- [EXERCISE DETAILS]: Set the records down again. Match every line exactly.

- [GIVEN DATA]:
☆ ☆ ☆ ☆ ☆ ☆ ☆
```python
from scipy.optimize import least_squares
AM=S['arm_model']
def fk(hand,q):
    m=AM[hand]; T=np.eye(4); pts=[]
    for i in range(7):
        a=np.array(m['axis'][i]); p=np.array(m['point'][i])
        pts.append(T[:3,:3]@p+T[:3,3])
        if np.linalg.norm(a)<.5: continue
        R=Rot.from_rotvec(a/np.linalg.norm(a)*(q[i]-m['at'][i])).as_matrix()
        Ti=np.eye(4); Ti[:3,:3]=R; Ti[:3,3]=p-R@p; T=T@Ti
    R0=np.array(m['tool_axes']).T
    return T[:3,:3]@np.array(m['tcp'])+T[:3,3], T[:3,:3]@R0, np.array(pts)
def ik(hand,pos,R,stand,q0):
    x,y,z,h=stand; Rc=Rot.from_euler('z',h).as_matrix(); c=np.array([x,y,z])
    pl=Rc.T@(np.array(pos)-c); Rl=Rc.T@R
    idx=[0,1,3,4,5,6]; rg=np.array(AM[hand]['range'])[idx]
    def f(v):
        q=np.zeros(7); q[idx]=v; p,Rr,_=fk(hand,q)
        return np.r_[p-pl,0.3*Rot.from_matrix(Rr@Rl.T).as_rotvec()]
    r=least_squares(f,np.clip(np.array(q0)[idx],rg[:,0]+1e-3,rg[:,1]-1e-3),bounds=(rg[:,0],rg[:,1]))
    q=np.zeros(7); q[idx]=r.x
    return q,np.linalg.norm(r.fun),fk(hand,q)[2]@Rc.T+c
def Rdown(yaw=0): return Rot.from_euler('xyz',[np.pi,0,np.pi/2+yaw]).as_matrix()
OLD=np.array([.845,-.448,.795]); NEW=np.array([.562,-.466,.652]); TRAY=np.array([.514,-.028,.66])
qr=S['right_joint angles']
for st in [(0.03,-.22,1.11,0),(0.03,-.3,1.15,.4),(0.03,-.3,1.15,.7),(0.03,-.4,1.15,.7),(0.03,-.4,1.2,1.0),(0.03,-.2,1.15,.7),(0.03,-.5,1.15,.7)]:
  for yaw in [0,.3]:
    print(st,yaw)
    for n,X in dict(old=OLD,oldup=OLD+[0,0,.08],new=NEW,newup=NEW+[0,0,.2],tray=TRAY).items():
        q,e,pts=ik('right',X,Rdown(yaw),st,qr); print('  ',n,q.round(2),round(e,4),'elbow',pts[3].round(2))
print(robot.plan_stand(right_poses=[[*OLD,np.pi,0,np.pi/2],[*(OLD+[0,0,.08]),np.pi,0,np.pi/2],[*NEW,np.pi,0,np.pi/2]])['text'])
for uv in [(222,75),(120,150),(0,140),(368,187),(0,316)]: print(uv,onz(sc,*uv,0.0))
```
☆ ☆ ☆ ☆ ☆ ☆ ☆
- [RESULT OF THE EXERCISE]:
```python
from scipy.optimize import least_squares
AM=S['arm_model']
def fk(hand,q):
    m=AM[hand]; T=np.eye(4); pts=[]
    for i in range(7):
        a=np.array(m['axis'][i]); p=np.array(m['point'][i])
        pts.append(T[:3,:3]@p+T[:3,3])
        if np.linalg.norm(a)<.5: continue
        R=Rot.from_rotvec(a/np.linalg.norm(a)*(q[i]-m['at'][i])).as_matrix()
        Ti=np.eye(4); Ti[:3,:3]=R; Ti[:3,3]=p-R@p; T=T@Ti
    R0=np.array(m['tool_axes']).T
    return T[:3,:3]@np.array(m['tcp'])+T[:3,3], T[:3,:3]@R0, np.array(pts)
def ik(hand,pos,R,stand,q0):
    x,y,z,h=stand; Rc=Rot.from_euler('z',h).as_matrix(); c=np.array([x,y,z])
    pl=Rc.T@(np.array(pos)-c); Rl=Rc.T@R
    idx=[0,1,3,4,5,6]; rg=np.array(AM[hand]['range'])[idx]
    def f(v):
        q=np.zeros(7); q[idx]=v; p,Rr,_=fk(hand,q)
        return np.r_[p-pl,0.3*Rot.from_matrix(Rr@Rl.T).as_rotvec()]
    r=least_squares(f,np.clip(np.array(q0)[idx],rg[:,0]+1e-3,rg[:,1]-1e-3),bounds=(rg[:,0],rg[:,1]))
    q=np.zeros(7); q[idx]=r.x
    return q,np.linalg.norm(r.fun),fk(hand,q)[2]@Rc.T+c
def Rdown(yaw=0): return Rot.from_euler('xyz',[np.pi,0,np.pi/2+yaw]).as_matrix()
OLD=np.array([.845,-.448,.795]); NEW=np.array([.562,-.466,.652]); TRAY=np.array([.514,-.028,.66])
qr=S['right_joint angles']
for st in [(0.03,-.22,1.11,0),(0.03,-.3,1.15,.4),(0.03,-.3,1.15,.7),(0.03,-.4,1.15,.7),(0.03,-.4,1.2,1.0),(0.03,-.2,1.15,.7),(0.03,-.5,1.15,.7)]:
  for yaw in [0,.3]:
    print(st,yaw)
    for n,X in dict(old=OLD,oldup=OLD+[0,0,.08],new=NEW,newup=NEW+[0,0,.2],tray=TRAY).items():
        q,e,pts=ik('right',X,Rdown(yaw),st,qr); print('  ',n,q.round(2),round(e,4),'elbow',pts[3].round(2))
print(robot.plan_stand(right_poses=[[*OLD,np.pi,0,np.pi/2],[*(OLD+[0,0,.08]),np.pi,0,np.pi/2],[*NEW,np.pi,0,np.pi/2]])['text'])
for uv in [(222,75),(120,150),(0,140),(368,187),(0,316)]: print(uv,onz(sc,*uv,0.0))
```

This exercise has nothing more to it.